The wood expands or contracts in width whereas the edge pieces do not expand in width. Something has to give and the top cracks.
The topic of wood finishing is another large one. Here's a simple summary of some easy finishing options.
I like fool-proof method. Above are some of my favorite options. Things to consider in a finish are:
- How well does it seal the wood from moisture exchange with the atmosphere
- How well does it resist abrasion in use
- How easy is it to apply
- How quick does it try
One of my favorite finishes is Wipe-On Polyurethane. It's one of the best finishes at sealing and protecting the wood. It can be wiped on with a clean cloth and is easy to get looking good. There are solvent based and water based versions. I like the water based version because it is environmentally safe and much better to breath.

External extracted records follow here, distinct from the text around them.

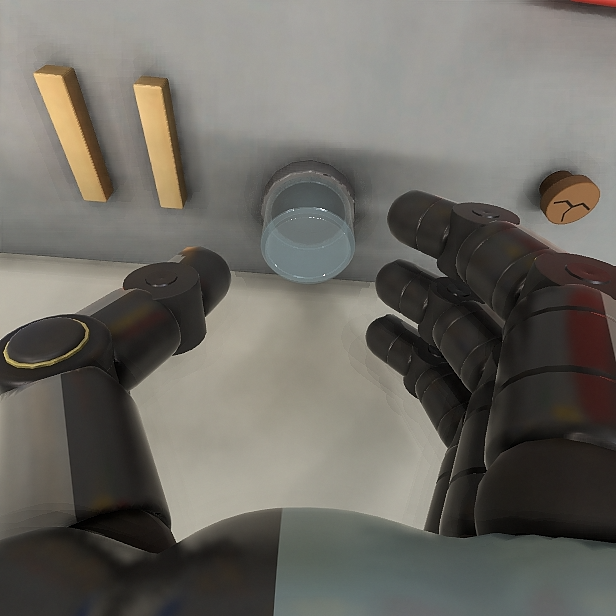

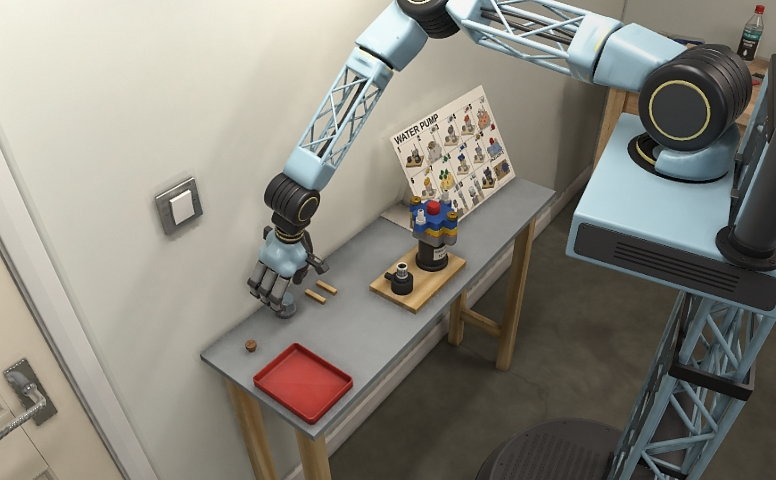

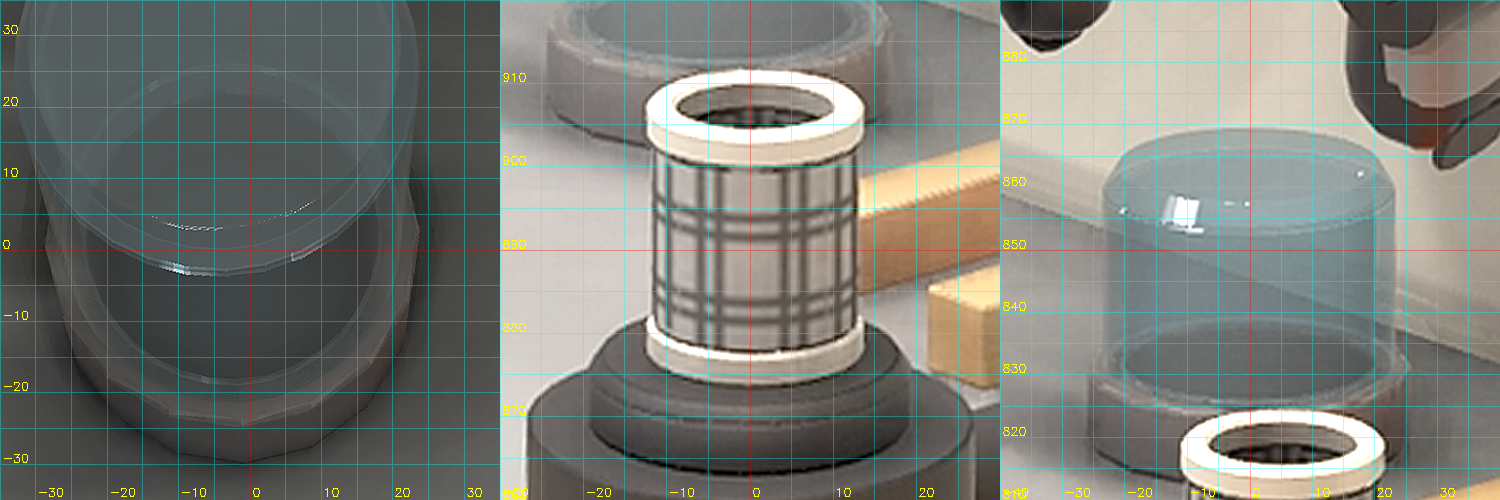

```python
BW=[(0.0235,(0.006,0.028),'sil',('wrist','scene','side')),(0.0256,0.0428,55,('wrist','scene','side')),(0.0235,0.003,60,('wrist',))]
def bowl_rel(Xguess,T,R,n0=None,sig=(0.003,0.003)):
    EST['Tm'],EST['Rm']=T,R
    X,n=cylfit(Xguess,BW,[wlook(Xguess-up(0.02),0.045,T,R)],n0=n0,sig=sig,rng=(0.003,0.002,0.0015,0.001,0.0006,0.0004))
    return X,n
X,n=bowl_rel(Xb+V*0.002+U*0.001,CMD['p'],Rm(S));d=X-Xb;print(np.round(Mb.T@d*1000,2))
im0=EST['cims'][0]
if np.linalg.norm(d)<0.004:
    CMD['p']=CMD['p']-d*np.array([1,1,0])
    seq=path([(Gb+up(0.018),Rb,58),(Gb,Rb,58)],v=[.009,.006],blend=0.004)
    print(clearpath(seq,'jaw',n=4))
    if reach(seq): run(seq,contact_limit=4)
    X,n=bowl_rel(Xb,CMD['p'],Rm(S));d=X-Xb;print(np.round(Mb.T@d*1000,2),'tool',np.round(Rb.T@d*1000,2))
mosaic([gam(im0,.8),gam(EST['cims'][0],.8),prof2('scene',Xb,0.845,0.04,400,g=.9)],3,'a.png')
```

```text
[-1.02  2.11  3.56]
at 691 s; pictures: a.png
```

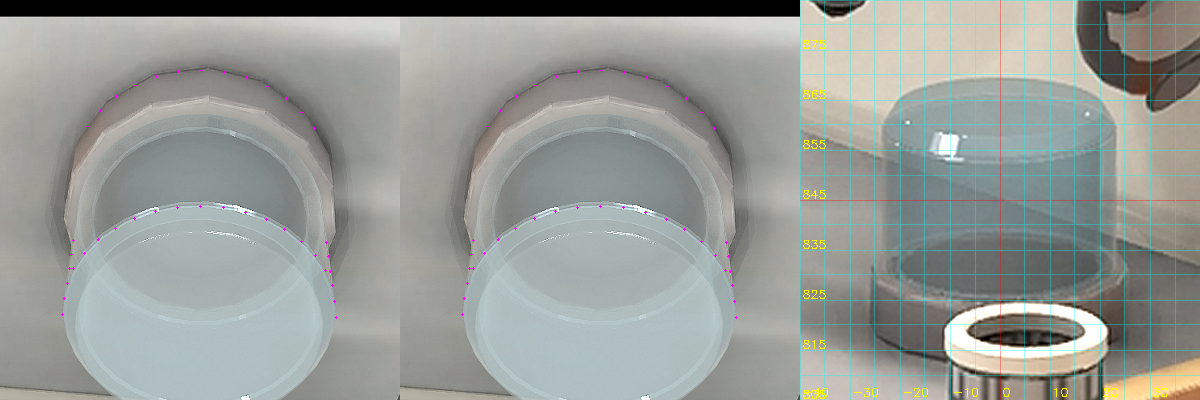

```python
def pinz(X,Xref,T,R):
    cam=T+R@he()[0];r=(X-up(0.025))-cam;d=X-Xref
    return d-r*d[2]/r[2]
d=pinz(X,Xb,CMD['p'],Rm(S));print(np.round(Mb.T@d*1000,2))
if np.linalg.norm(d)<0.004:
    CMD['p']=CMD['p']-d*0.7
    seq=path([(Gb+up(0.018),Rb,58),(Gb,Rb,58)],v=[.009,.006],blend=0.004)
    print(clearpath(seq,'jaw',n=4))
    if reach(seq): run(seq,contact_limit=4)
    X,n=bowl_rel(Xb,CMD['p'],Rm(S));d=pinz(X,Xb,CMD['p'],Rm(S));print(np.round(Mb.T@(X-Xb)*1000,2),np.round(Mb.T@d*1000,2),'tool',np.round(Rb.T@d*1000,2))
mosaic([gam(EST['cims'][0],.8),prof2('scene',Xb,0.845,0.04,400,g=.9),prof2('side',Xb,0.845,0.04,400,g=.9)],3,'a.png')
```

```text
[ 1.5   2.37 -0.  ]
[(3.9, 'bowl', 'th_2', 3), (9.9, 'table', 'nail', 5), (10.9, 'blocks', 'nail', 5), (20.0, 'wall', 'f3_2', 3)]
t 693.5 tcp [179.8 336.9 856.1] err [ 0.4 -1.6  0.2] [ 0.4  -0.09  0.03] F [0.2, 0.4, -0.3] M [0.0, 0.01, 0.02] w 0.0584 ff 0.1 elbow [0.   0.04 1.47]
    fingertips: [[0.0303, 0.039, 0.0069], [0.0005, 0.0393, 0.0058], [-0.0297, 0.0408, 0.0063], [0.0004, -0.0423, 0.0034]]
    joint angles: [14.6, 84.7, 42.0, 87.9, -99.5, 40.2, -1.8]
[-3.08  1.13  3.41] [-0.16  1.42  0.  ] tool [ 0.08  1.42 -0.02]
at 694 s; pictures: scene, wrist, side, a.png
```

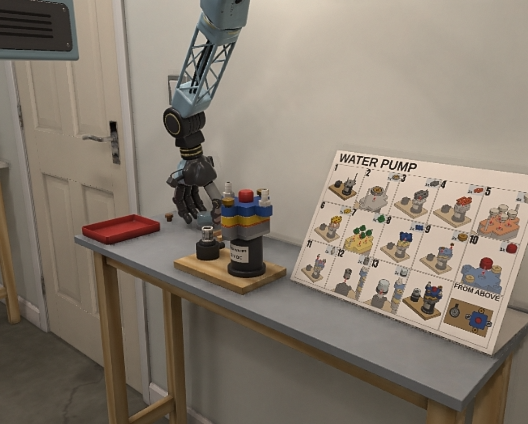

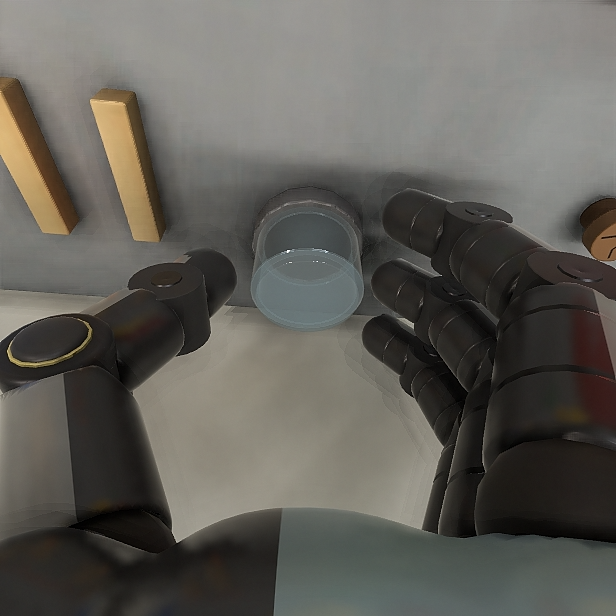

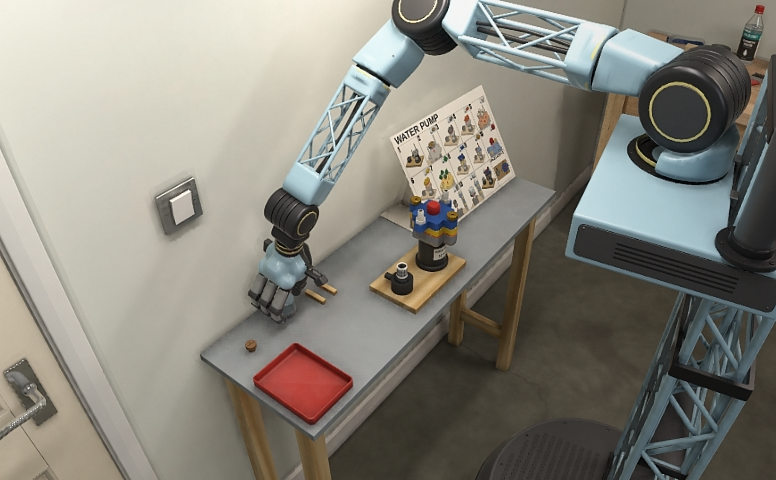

Another favorite finish is Shellac. It comes in various shades from clear (platinum), to yellow (blonde) to orange (amber). It seals and protects well and is easy to fix in case of damage to the finish. The solvent is denatured alcohol. I usually apply it with a foam pad or brush.
Danish Oil is another easy wipe-on option. It imparts a subtle color to the wood. It dries and builds quite slowly relative to the other finishes. It's more of an "in the wood" look rather than a surface coat look.
There are lots of options for stain. For hardwood I prefer the natural color of the wood. For sheet good I sometimes stain to get a more pleasing color. Gel Stains are especially easy because there is no risk of runs - it's a wipe-on product.
Finally, Paint is one of the best sealers of the wood. It can often cover in one coat. I don't find it as easy as wipe-on finishes but with care and a good brush a nice finish can be achieved.
The International Wood Collectors SocietyI am a member of the International Wood Collectors Society. This is a group of people who have an interest in working with wood, its identification, and collecting samples.
I have about 220 species in my collection. The standard sample size our members collect is 6" x 3" x 1/2".
Wood VeneerWood veneer refers to thin slices of wood, most often thinner than 2 mm (1/16 inch). Veneer can be purchased as single sheets, sheets backed with a material added for strength, or as series of sheets in the same order they were cut from a log.
Veneer is created either by slicing away at the trunk of a tree or by slicing large rectangular blocks of wood known as "flitches". The appearance of the grain comes from slicing through the growth rings of a tree. The appearance greatly depends on the angle at which the wood was sliced. There are three main methods of veneer-making:
- A lathe which rotates the log against a wide, sharp blade. The veneer is peeled off in one continuous roll. Rotary-cut veneer is mainly used for plywood, as the appearance is not as desirable as other methods because the veneer is cut concentric to the growth rings.
- A machine which slides the board or piece of log against a sharp blade. The machine raises and lowers the wood repeatedly as the slices are made. This produces veneer that looks like it was sawn across the growth rings. This veneer is referred to as "cross cut".
- A lathe which operates on half-round sections of wood. The machines operates by turning and moving the wood in such a way as to expose the most interesting parts of the grain, creating a superior appearance. This veneer is referred to as "rift cut."